Wien – "Die Ärzte nennen es Verfolgungswahn. Aber ich bin verfolgt, das ist kein Wahn", ist Wilfred C. überzeugt. Eine Überzeugung, die ihn vor das Geschworenengericht unter Vorsitz von Eva Brandstetter gebracht hat, das über seine Einweisung in eine Anstalt für geistig abnorme Rechtsbrecher entscheiden muss. Schließlich hat der 33-Jährige zwei Frauen attackiert und eine lebensgefährlich verletzt.

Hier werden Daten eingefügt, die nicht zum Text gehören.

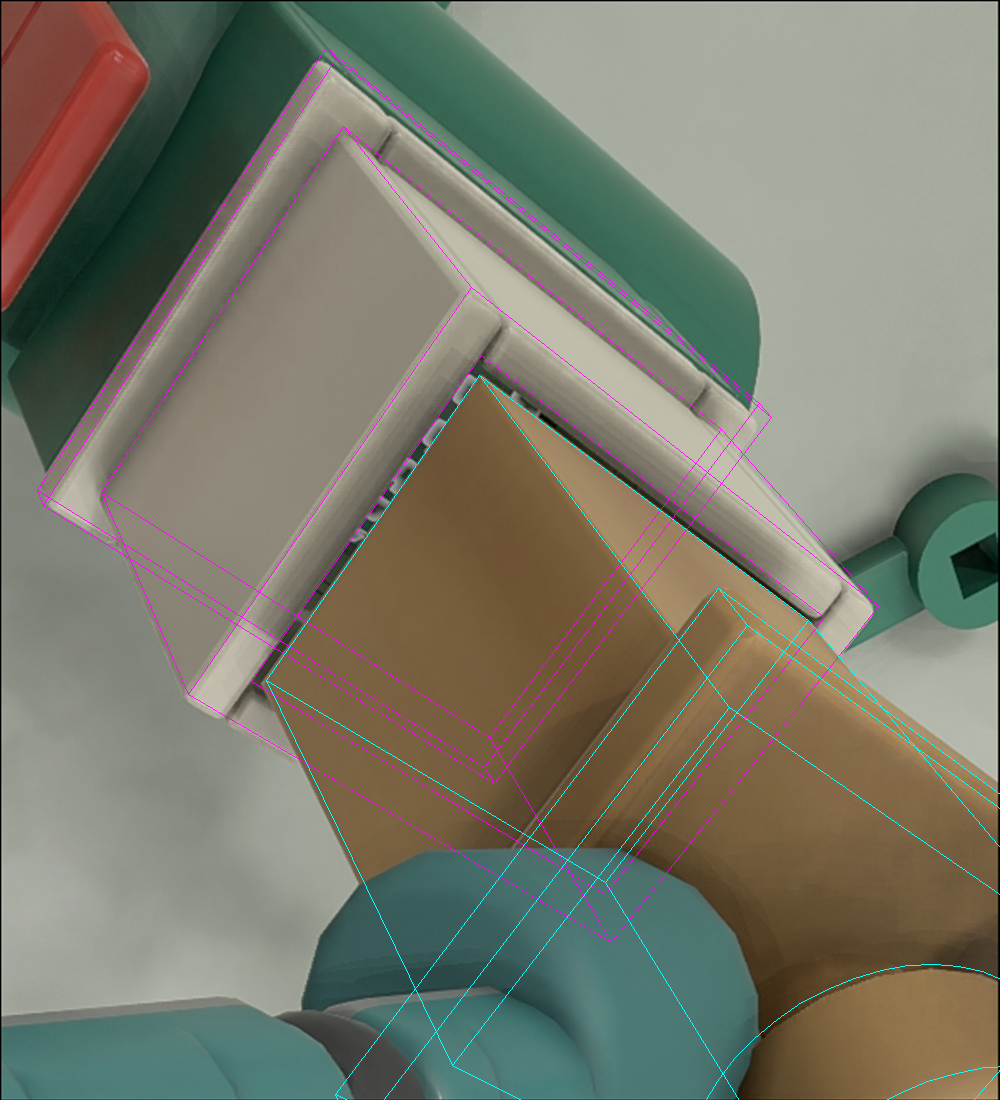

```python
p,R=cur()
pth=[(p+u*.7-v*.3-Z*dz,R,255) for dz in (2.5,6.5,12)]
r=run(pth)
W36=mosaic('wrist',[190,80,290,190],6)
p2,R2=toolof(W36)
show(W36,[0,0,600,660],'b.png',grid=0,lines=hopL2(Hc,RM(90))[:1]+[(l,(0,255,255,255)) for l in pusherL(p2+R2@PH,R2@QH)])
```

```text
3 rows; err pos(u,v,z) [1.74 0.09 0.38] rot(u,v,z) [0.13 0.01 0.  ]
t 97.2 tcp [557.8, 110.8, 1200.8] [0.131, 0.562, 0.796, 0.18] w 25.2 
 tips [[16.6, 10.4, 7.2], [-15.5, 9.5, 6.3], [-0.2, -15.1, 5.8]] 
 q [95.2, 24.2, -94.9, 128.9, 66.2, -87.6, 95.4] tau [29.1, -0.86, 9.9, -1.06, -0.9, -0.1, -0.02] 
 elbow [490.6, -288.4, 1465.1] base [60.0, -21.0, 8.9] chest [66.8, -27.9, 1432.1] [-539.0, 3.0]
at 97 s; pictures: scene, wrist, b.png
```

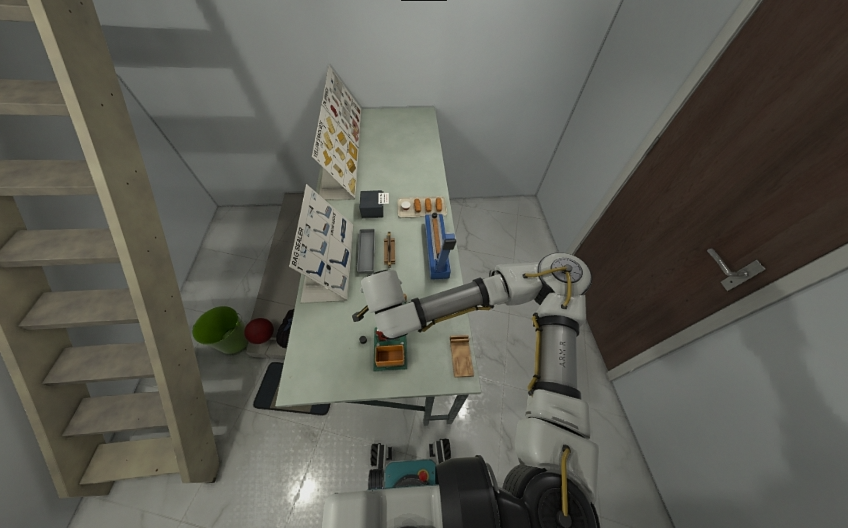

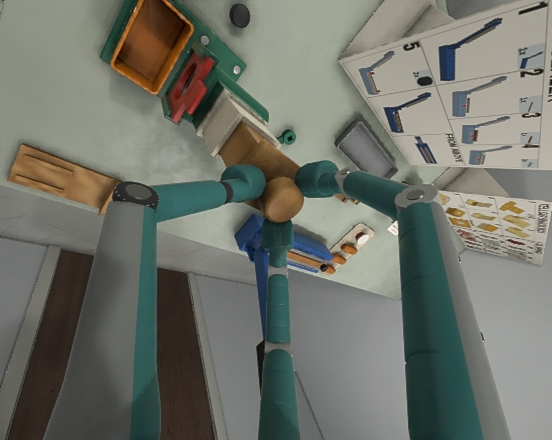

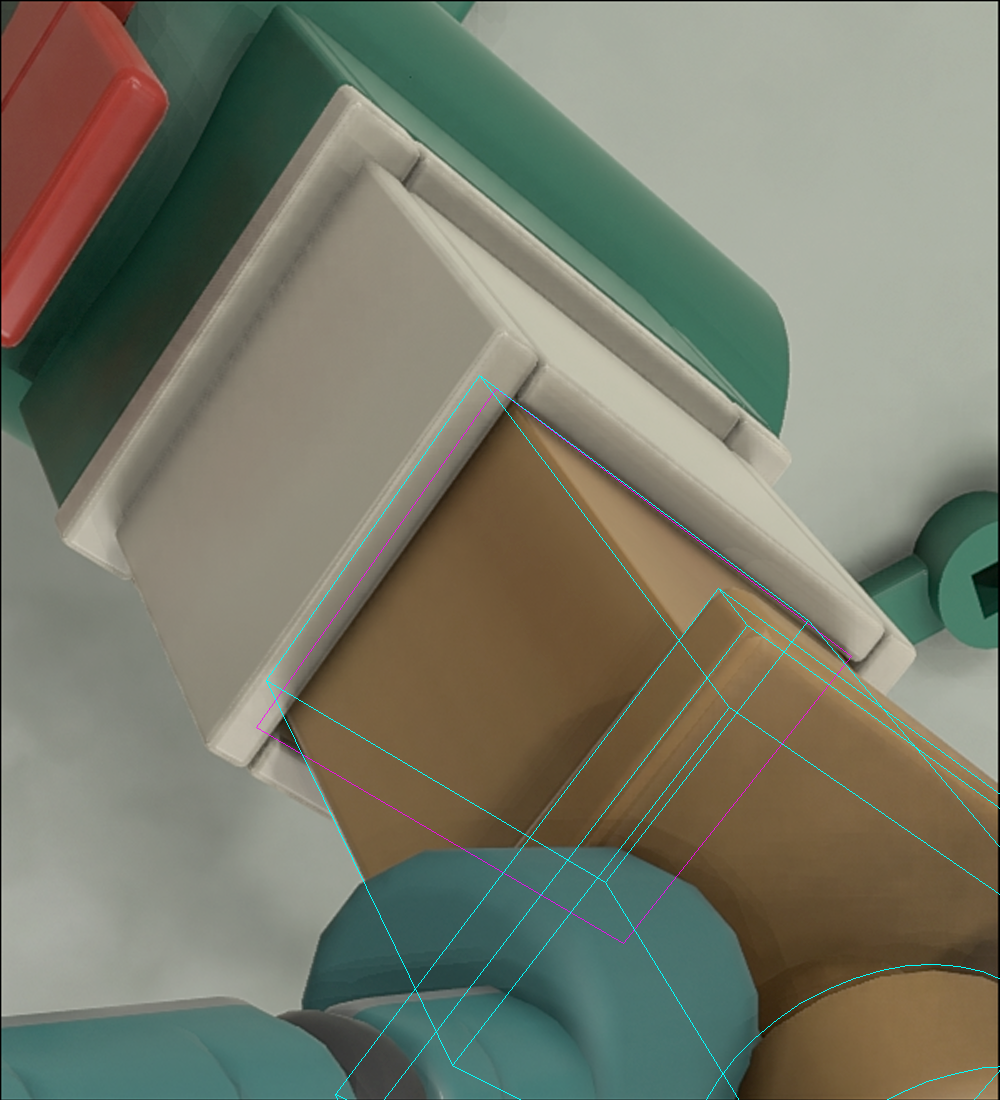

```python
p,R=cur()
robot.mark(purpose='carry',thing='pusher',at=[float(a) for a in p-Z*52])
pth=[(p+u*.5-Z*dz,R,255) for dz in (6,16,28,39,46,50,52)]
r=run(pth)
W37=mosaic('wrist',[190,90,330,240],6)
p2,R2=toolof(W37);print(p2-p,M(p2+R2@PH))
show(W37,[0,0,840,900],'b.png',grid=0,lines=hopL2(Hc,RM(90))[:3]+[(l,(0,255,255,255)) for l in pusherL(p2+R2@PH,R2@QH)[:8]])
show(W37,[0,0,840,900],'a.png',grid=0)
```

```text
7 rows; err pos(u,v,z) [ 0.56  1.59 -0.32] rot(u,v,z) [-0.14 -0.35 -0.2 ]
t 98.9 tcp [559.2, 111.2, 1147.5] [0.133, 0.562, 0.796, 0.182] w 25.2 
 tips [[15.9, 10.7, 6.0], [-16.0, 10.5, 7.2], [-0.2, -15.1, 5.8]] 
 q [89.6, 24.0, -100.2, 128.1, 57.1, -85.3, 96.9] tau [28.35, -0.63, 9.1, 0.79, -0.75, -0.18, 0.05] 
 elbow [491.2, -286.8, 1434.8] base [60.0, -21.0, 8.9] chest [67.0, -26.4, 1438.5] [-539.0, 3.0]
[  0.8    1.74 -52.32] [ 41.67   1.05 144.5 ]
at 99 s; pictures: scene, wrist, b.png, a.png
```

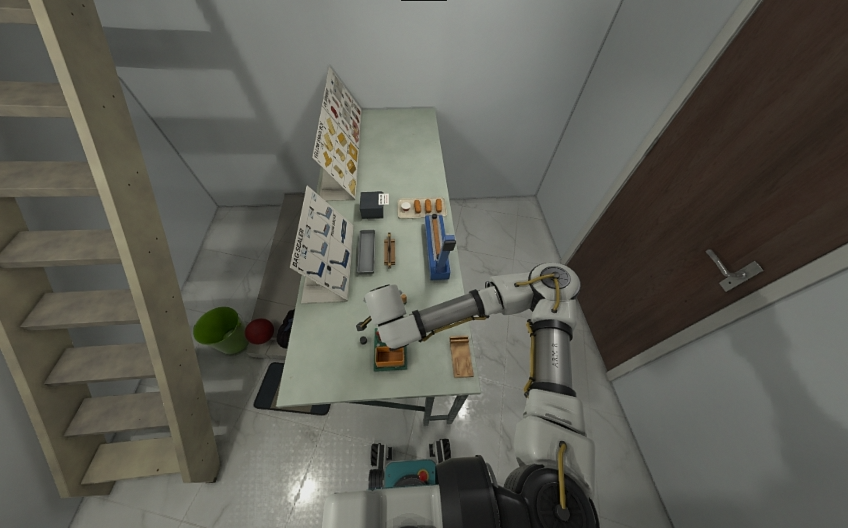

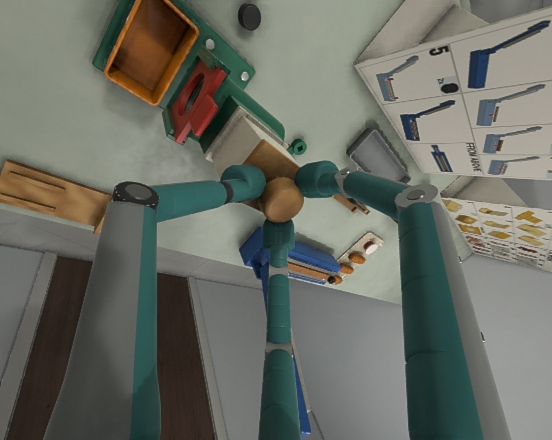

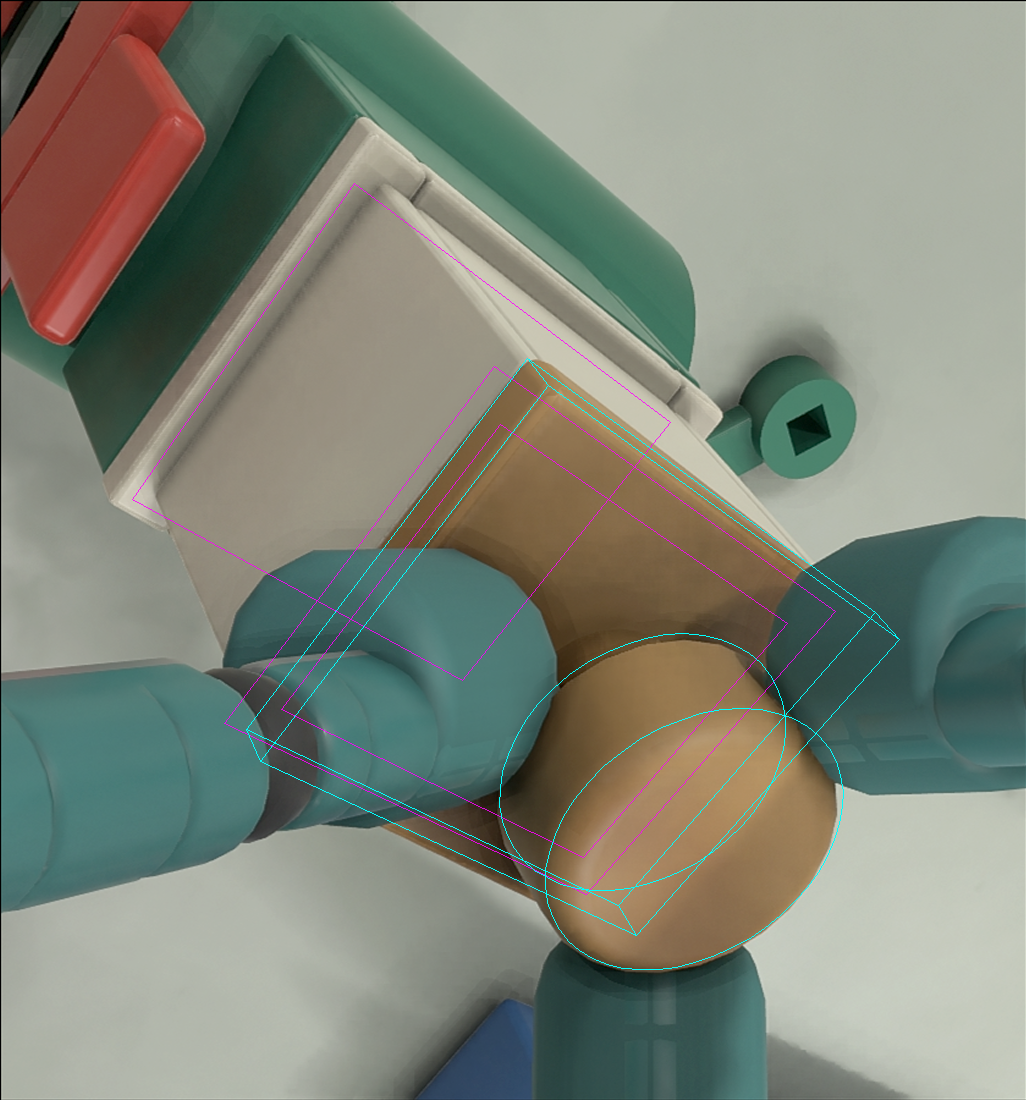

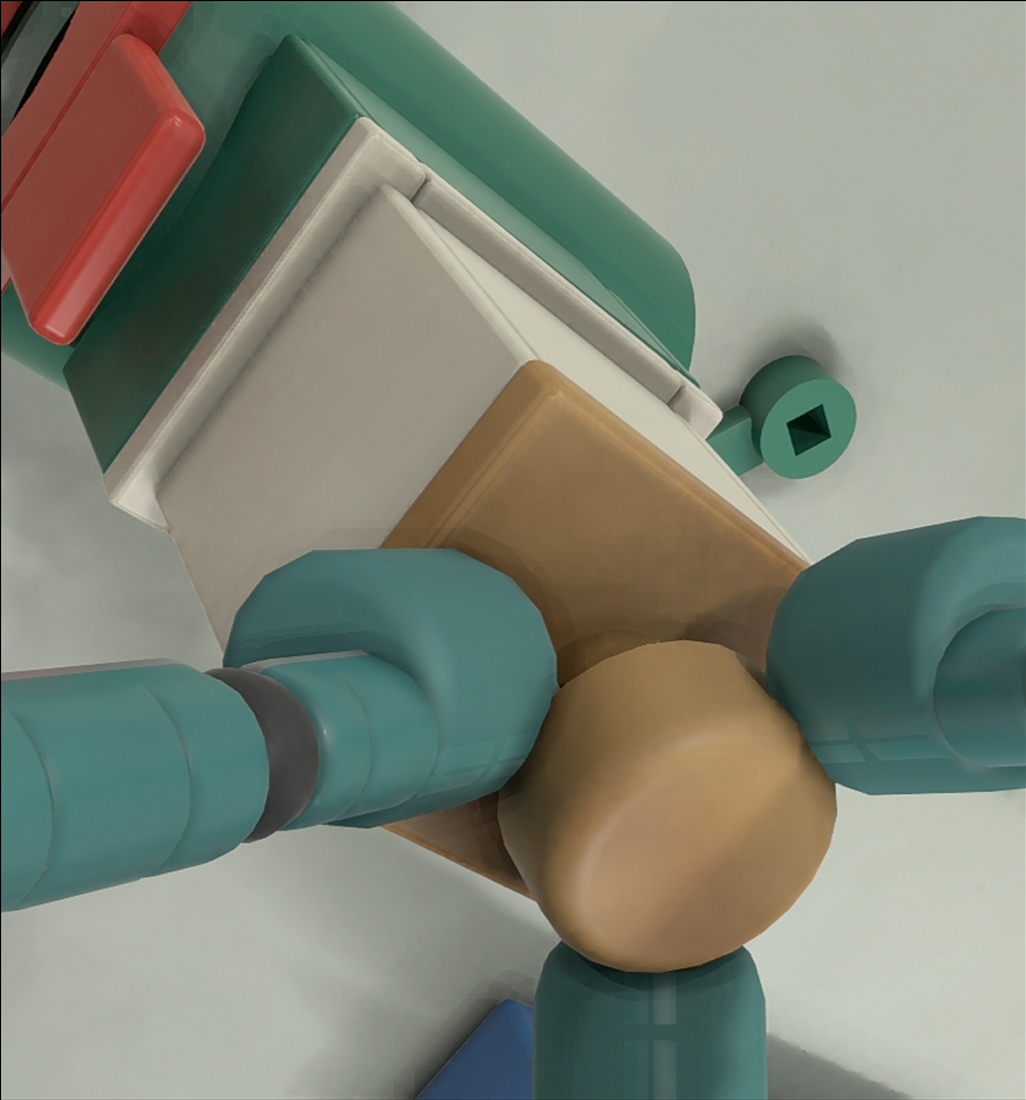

Selbst Staatsanwalt Filip Trebuch unterstellt dem in Jogginghose und Schlapfen erschienen Mann quasi keine böse Absicht. Er leide laut psychiatrischem Gutachten an paranoider Schizophrenie.

Dass er am 21 Juni in Wien-Neubau eine 29-Jährige auf der Straße niedergestochen habe und eineinhalb Monate später eine Glasflasche auf dem Kopf einer anderen Frau zertrümmert habe, zeige, dass er gefährlich sei, erklärt er den Laienrichtern.

Von hinten attackiert

C.s erstes Opfer war auf dem nächtlichen Heimweg von einer Feier, als er die Passantin ohne Vorwarnung von hinten attackierte und ihr in den Rücken stach. Von anderen Fußgängern ließ er sich nur kurz ablenken, dann lief er der jungen Frau nach und stach weiter zu, ehe er flüchtete.

Dafür will er aber nicht verantwortlich sein, obwohl ihn Opfer und Zeugen eindeutig identifiziert haben. Dass er am 6. August in der Bibliothek des Allgemeinen Krankenhauses den nächsten Angriff begangen hat, gesteht er ein.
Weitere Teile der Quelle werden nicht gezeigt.